Can Ms Markle cut the mustard?

A reader of Max Hastings from Paris, called Madame Josephine, showed the ambivalence of so many, including myself, about Ms Meghan Markle, an ambivalence now seemingly drawing to a close.

For almost a year now since I discovered her name, her face and her existence, I couldn’t make up my mind about Sparkle Markle and decide whether I liked her or not. I was trying to be objective and I recognised she had undeniable qualities and there were many positive things in her life story.

But in the end, there are too many red flags and I definitely can’t stand her narcissism, her mannerism and embarrassing constant self-promotion. From her “me, myself and I” website “The Tig” to her cringeworthy instagram pics and quotes, the ” behind the scenes” video of her Vanity Fair photo shoot was the final straw. She’s insufferable, fake and manufactured from head to toe.

Max Hastings is himself ambivalent:

Prince Harry and Ms Markle talk and behave in a fashion in perfect harmony with their selfie generation, the most narcissistic in history.

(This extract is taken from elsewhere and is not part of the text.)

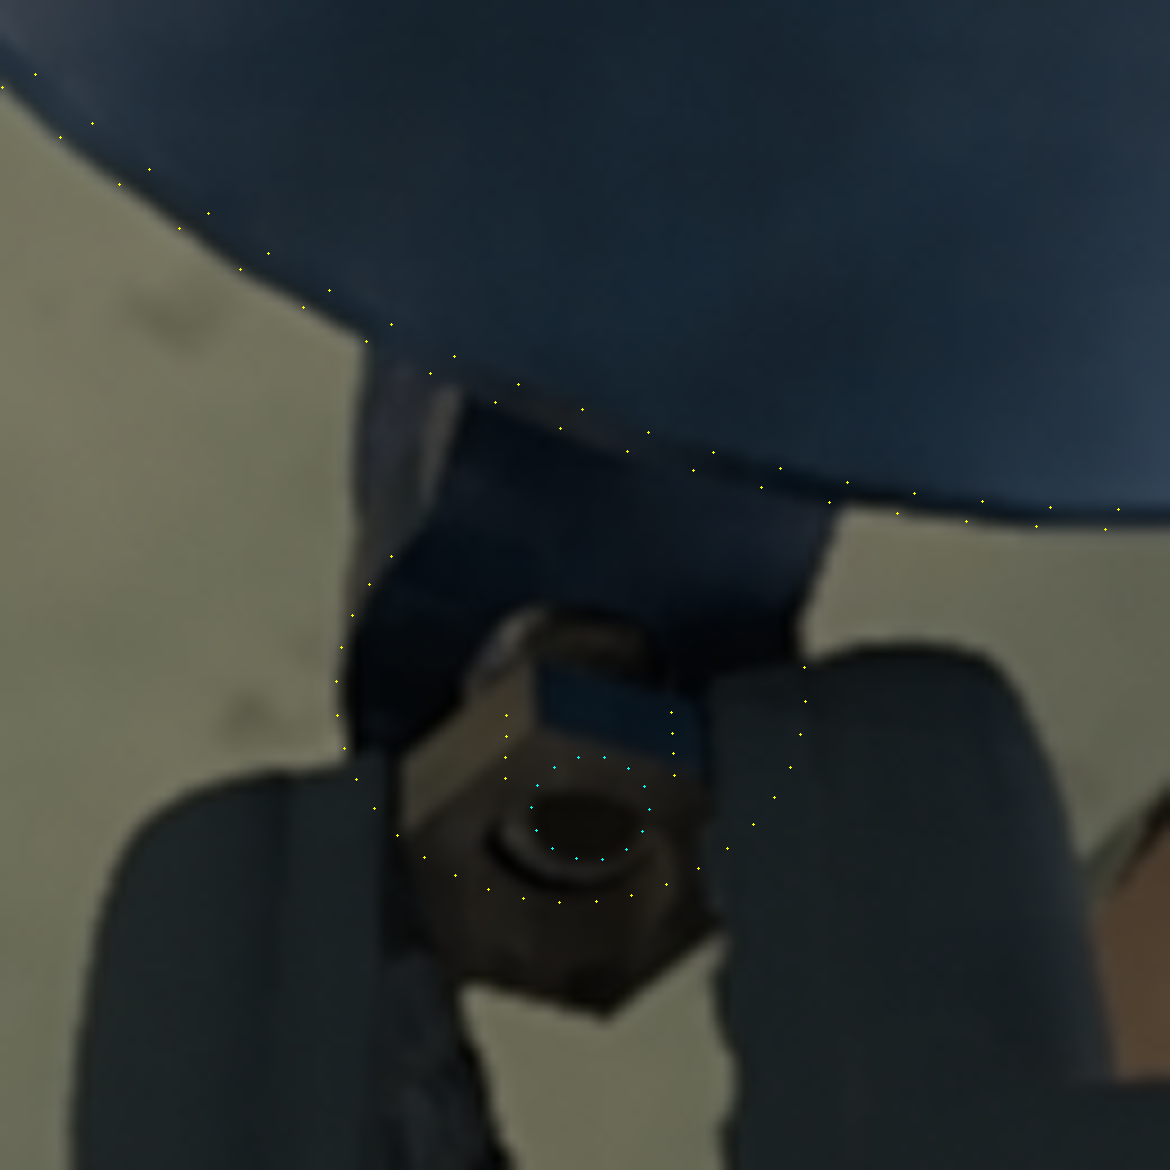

That is why many of their contemporaries applaud their openness, contempt for stiff-upper-lippery, rejection of what they regard as the suppression of honest and honourable emotions by their elders, boring old windbags like me. Yet the old are not wrong about everything. Some of us will continue to argue that privacy represents a self-defence mechanism which the young discard at their peril.

Almost daily we read of some sobbing girl or bloke wailing about indiscreet or frankly pornographic images which they were crazy enough to collude in snapping, then blush to find broadcast, often by an aggrieved ex-squeeze.

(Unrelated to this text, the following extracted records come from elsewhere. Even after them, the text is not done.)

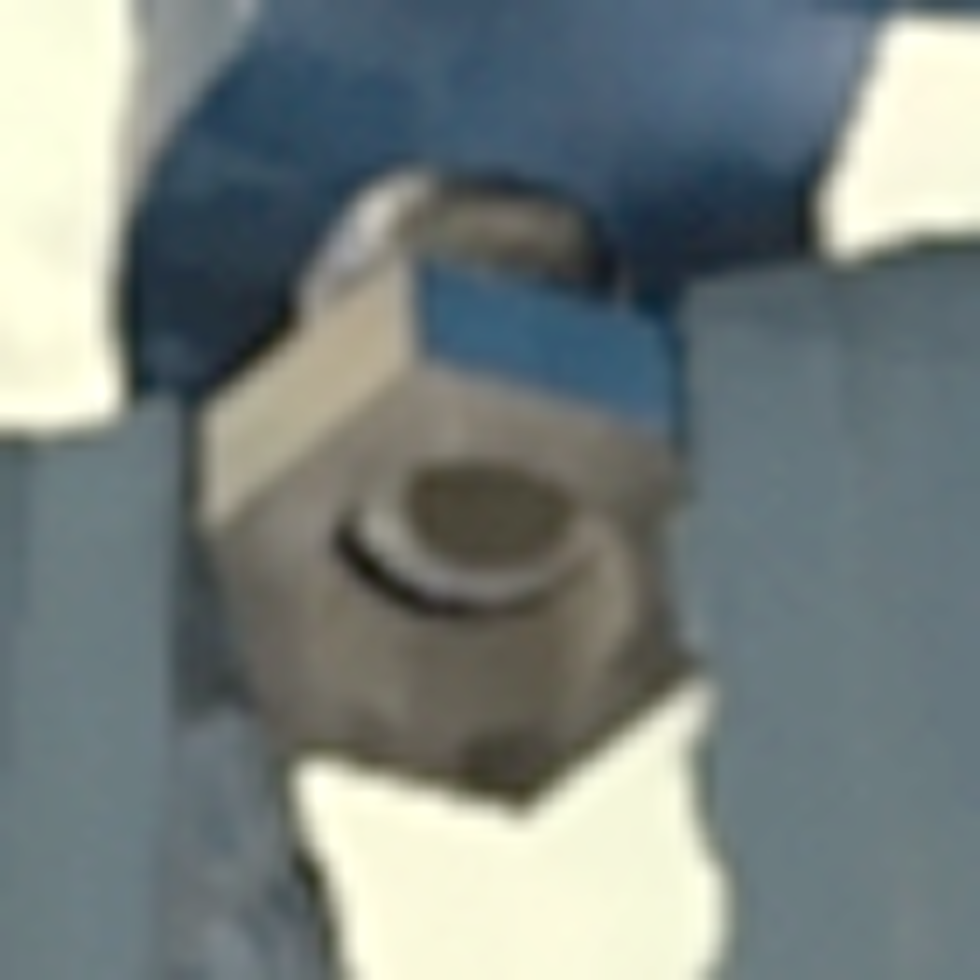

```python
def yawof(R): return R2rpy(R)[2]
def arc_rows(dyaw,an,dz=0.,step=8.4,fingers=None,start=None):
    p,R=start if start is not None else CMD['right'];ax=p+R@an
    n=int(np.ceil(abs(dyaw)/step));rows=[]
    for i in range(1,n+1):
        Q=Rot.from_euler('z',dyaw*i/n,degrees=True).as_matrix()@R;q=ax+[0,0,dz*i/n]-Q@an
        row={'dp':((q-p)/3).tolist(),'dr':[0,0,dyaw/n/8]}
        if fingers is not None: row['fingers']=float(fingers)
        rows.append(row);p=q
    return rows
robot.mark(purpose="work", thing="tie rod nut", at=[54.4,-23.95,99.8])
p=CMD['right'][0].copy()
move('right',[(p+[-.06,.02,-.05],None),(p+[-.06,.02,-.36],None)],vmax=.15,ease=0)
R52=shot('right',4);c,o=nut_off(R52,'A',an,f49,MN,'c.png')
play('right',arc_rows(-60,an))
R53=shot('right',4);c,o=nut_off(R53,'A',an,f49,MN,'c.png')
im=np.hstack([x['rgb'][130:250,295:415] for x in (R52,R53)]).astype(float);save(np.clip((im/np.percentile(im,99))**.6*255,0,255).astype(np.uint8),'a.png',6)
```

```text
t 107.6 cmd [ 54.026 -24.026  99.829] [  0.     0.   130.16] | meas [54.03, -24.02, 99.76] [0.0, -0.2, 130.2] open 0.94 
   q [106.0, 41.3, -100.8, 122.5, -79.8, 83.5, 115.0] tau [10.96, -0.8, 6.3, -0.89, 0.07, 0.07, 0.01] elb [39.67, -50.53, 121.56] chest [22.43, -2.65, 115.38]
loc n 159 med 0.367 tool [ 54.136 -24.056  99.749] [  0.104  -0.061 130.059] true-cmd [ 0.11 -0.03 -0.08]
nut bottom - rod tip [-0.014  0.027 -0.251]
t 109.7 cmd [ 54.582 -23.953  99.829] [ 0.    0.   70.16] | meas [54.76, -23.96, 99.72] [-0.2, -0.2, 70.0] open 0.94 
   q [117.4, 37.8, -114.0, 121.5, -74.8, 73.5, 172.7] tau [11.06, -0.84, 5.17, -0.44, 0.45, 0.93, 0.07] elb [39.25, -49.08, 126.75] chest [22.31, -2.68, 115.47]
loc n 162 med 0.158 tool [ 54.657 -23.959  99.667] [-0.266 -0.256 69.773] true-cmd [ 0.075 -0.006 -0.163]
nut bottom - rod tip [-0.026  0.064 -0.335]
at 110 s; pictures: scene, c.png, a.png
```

Now that Ms Markle has gushed all over Vanity Fair about her relationship with Harry for no better purpose than to satisfy a yearning for fame, she cannot at some future date reinvent herself as a princess possessed of the graces of Princess Alexandra (the Queen’s cousin who is patron or president of more than 100 organisations).

We have moved on 60 years since the Establishment figures around Princess Margaret, led by the Archbishop of Canterbury, wrecked her happiness by barring her marriage to the divorced Group Captain Peter Townsend.

I applauded until the last paragraph. “We have moved on” is no more, no less than a euphemism for “standards have slipped”.

The dangers in conservatism

The first charge fired by non-conservatives at conservatives is that of hypocrisy. There are answers to this charge:

1. If the only people allowed to write and speak were the pristine pure, then what would get written or spoken? Who would be allowed an opinion?

2. There is a difference between respect for institutions and things in principle on the one hand and castigating individuals for their own private moral failings on the other. If you look at a recent post on herpes, I was fine writing in general terms and even on monogamy but the moment Katie Holmes’s picture was included, people sprang to her defence although, as shown further down in comments, she has no defence for her behaviour.

What then is the criterion concerning such as her? Public eye of course, coupled with humbug. That is, she has tried to appear the moral person she is not. In my own case, I’m an attempted redeemed sinner, not a saint and even now fall away. But I do know the general principles and what to aspire towards. I’m assuming you do too.

Conservatism as a radical crime of rebellion

‘Conservatism’ today seems to be the tag self-applied to the principle-lite leftism of May and Cameron, whereas JRM seems, in the eyes of the left, to be to the right of Genghis Khan, though many just see him as a rare man of principle. I wouldn’t mind betting that the latest utterances do for him as leader. No one wants a moralist pointing out their failings, which are all too real.

In fact, a society which does not at least value immutable principles – don’t lie, don’t cheat, don’t call black white and vice-versa, despite now and then falling short – is on the way out.

People simply want to be dealt with fairly and honestly, that’s all it is, for something uttered to remain consistent, something like Ms Markle’s wedding vow.

Ms Markle, the actress, does not impress as a straight down the line human being. She’s certainly personable, as in the clip at the top of the post … but also ignorant and self-promoting, with an overconfidence which does not seem to be based on anything substantial, something MH was skirting around.

And Harry’s gone on her, which of course counts for much. Or does he really know deep down she’s not of the right calibre? Or is he of the same Millennial calibre, an ignorant oaf trying to be ‘hi guys’ Everyman?

Then again, are any of the royals of the right calibre? Is any politician other than JRM and Kate Hoey of the right calibre?

Come to think of it, is anyone in the public eye of the right calibre, from the police to utilities companies?

3 comments for “Can Ms Markle cut the mustard?

  1. September 8, 2017 at 6:13 pm

    I shall probably be bombarded with melons, at least; but when I read of this slightly improbable union, I am reminded of only one quotation from one very famous politician.

    The politician? The late, great Enoch Powell.

    The quotation? “”when she goes to the shops is followed by children, charming, wide-grinning piccaninnies”.

    • September 8, 2017 at 7:55 pm

      “I shall probably be bombarded with melons”

      She has a decent set.

  2. Ted Treen
    September 8, 2017 at 11:10 pm

    Since there are several bodies twixt Harry and the throne, I really don’t care about who he chooses for his spouse. It’s entirely his business.